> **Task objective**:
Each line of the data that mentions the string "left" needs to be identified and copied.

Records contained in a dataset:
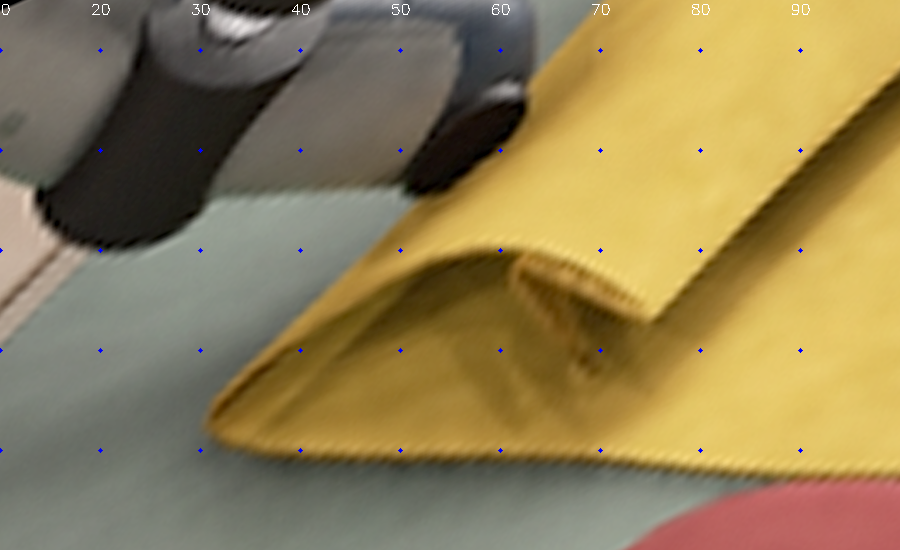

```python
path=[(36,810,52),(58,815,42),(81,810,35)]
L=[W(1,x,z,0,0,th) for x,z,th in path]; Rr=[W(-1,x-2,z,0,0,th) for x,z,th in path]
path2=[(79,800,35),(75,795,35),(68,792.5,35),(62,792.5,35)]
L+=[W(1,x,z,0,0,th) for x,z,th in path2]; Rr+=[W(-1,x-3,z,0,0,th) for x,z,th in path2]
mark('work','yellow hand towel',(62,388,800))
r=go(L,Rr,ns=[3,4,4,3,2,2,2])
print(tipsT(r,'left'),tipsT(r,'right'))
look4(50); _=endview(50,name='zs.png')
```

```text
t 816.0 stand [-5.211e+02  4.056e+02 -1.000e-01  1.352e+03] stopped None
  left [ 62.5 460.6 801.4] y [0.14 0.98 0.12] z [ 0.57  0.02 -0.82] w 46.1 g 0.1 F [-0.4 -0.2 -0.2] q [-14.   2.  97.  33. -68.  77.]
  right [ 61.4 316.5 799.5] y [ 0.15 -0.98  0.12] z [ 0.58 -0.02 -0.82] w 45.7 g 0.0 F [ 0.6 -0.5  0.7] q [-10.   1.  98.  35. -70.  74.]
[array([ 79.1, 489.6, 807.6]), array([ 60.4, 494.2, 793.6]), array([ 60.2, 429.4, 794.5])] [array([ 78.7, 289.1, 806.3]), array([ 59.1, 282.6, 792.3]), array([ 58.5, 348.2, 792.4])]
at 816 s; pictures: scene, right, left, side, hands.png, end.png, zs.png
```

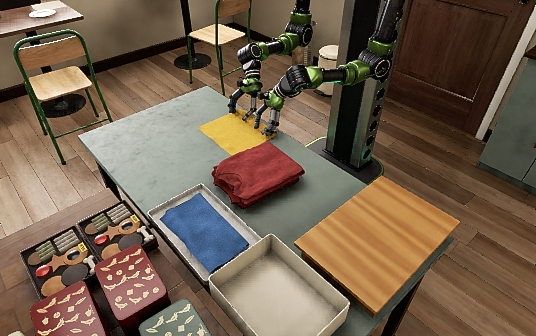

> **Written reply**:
print(tipsT(r,'left'),tipsT(r,'right'))
  left [ 62.5 460.6 801.4] y [0.14 0.98 0.12] z [ 0.57  0.02 -0.82] w 46.1 g 0.1 F [-0.4 -0.2 -0.2] q [-14.   2.  97.  33. -68.  77.]
at 816 s; pictures: scene, right, left, side, hands.png, end.png, zs.png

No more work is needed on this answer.